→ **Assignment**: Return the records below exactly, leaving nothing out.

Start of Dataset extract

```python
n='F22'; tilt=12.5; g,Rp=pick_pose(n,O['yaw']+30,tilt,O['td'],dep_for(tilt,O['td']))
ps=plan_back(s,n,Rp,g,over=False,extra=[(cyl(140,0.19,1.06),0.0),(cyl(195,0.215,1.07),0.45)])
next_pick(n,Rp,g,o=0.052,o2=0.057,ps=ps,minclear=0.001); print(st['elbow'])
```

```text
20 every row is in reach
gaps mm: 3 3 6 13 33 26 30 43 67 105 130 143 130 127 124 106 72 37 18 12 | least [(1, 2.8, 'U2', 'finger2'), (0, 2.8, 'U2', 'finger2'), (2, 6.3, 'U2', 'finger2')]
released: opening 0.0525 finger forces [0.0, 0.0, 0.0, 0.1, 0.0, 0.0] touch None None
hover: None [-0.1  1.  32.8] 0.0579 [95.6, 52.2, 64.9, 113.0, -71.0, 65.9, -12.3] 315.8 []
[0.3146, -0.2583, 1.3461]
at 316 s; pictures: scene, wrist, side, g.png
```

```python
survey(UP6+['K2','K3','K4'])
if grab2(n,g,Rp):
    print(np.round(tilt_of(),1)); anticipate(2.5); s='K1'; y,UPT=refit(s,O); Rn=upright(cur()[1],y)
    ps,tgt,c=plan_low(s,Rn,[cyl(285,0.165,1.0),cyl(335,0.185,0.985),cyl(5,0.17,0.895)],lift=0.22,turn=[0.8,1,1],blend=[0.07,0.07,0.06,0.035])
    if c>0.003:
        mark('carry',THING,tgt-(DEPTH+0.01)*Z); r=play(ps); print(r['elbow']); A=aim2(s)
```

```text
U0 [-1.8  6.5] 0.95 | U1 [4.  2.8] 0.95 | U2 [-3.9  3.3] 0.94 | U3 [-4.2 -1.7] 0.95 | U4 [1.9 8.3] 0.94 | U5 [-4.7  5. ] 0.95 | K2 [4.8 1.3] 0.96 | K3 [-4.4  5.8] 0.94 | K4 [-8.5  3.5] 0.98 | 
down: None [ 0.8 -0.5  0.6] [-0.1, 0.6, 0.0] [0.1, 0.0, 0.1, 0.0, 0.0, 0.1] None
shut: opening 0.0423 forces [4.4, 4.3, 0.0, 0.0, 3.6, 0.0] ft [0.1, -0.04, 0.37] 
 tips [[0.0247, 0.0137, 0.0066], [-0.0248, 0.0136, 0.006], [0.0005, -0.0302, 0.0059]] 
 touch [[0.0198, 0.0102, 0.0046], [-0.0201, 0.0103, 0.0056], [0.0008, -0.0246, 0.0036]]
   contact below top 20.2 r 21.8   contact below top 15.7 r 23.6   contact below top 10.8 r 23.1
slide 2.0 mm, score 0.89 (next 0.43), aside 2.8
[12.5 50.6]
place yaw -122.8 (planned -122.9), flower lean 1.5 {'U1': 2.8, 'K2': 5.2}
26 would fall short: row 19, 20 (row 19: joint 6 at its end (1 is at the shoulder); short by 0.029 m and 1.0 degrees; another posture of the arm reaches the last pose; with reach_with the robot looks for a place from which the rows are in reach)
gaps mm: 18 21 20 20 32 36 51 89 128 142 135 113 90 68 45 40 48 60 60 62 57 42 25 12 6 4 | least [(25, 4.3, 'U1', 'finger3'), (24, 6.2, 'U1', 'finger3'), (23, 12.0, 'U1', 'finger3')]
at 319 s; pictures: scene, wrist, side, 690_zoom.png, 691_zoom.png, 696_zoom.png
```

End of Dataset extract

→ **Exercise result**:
```python
n='F22'; tilt=12.5; g,Rp=pick_pose(n,O['yaw']+30,tilt,O['td'],dep_for(tilt,O['td']))
ps=plan_back(s,n,Rp,g,over=False,extra=[(cyl(140,0.19,1.06),0.0),(cyl(195,0.215,1.07),0.45)])
next_pick(n,Rp,g,o=0.052,o2=0.057,ps=ps,minclear=0.001); print(st['elbow'])
```

```text
20 every row is in reach
gaps mm: 3 3 6 13 33 26 30 43 67 105 130 143 130 127 124 106 72 37 18 12 | least [(1, 2.8, 'U2', 'finger2'), (0, 2.8, 'U2', 'finger2'), (2, 6.3, 'U2', 'finger2')]
released: opening 0.0525 finger forces [0.0, 0.0, 0.0, 0.1, 0.0, 0.0] touch None None
hover: None [-0.1  1.  32.8] 0.0579 [95.6, 52.2, 64.9, 113.0, -71.0, 65.9, -12.3] 315.8 []
[0.3146, -0.2583, 1.3461]
at 316 s; pictures: scene, wrist, side, g.png
```

```python
survey(UP6+['K2','K3','K4'])
if grab2(n,g,Rp):
    print(np.round(tilt_of(),1)); anticipate(2.5); s='K1'; y,UPT=refit(s,O); Rn=upright(cur()[1],y)
    ps,tgt,c=plan_low(s,Rn,[cyl(285,0.165,1.0),cyl(335,0.185,0.985),cyl(5,0.17,0.895)],lift=0.22,turn=[0.8,1,1],blend=[0.07,0.07,0.06,0.035])
    if c>0.003:
        mark('carry',THING,tgt-(DEPTH+0.01)*Z); r=play(ps); print(r['elbow']); A=aim2(s)
```

```text
U0 [-1.8  6.5] 0.95 | U1 [4.  2.8] 0.95 | U2 [-3.9  3.3] 0.94 | U3 [-4.2 -1.7] 0.95 | U4 [1.9 8.3] 0.94 | U5 [-4.7  5. ] 0.95 | K2 [4.8 1.3] 0.96 | K3 [-4.4  5.8] 0.94 | K4 [-8.5  3.5] 0.98 | 
down: None [ 0.8 -0.5  0.6] [-0.1, 0.6, 0.0] [0.1, 0.0, 0.1, 0.0, 0.0, 0.1] None
shut: opening 0.0423 forces [4.4, 4.3, 0.0, 0.0, 3.6, 0.0] ft [0.1, -0.04, 0.37] 
 tips [[0.0247, 0.0137, 0.0066], [-0.0248, 0.0136, 0.006], [0.0005, -0.0302, 0.0059]] 
 touch [[0.0198, 0.0102, 0.0046], [-0.0201, 0.0103, 0.0056], [0.0008, -0.0246, 0.0036]]
   contact below top 20.2 r 21.8   contact below top 15.7 r 23.6   contact below top 10.8 r 23.1
slide 2.0 mm, score 0.89 (next 0.43), aside 2.8
[12.5 50.6]
place yaw -122.8 (planned -122.9), flower lean 1.5 {'U1': 2.8, 'K2': 5.2}
26 would fall short: row 19, 20 (row 19: joint 6 at its end (1 is at the shoulder); short by 0.029 m and 1.0 degrees; another posture of the arm reaches the last pose; with reach_with the robot looks for a place from which the rows are in reach)
gaps mm: 18 21 20 20 32 36 51 89 128 142 135 113 90 68 45 40 48 60 60 62 57 42 25 12 6 4 | least [(25, 4.3, 'U1', 'finger3'), (24, 6.2, 'U1', 'finger3'), (23, 12.0, 'U1', 'finger3')]
at 319 s; pictures: scene, wrist, side, 690_zoom.png, 691_zoom.png, 696_zoom.png
```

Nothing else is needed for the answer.